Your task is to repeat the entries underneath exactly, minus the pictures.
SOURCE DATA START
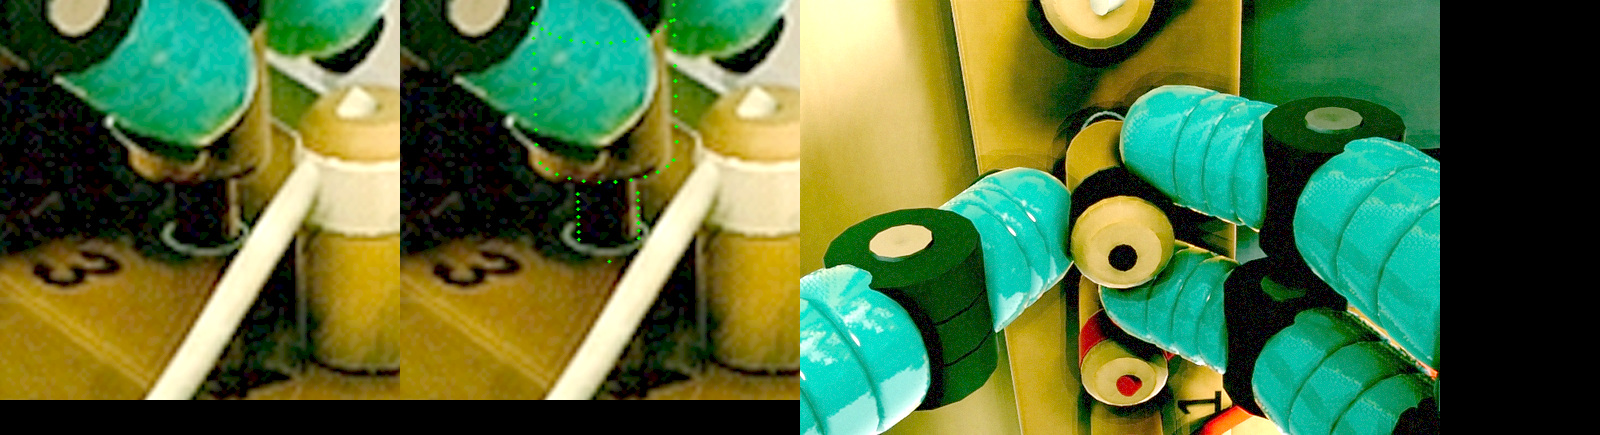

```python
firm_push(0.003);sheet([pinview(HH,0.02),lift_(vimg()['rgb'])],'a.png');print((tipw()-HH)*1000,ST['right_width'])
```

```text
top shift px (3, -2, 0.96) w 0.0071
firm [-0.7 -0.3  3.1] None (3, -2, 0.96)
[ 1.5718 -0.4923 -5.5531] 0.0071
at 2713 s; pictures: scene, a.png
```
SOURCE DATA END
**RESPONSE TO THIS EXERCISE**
```python
firm_push(0.003);sheet([pinview(HH,0.02),lift_(vimg()['rgb'])],'a.png');print((tipw()-HH)*1000,ST['right_width'])
```

```text
top shift px (3, -2, 0.96) w 0.0071
firm [-0.7 -0.3  3.1] None (3, -2, 0.96)
[ 1.5718 -0.4923 -5.5531] 0.0071
at 2713 s; pictures: scene, a.png
```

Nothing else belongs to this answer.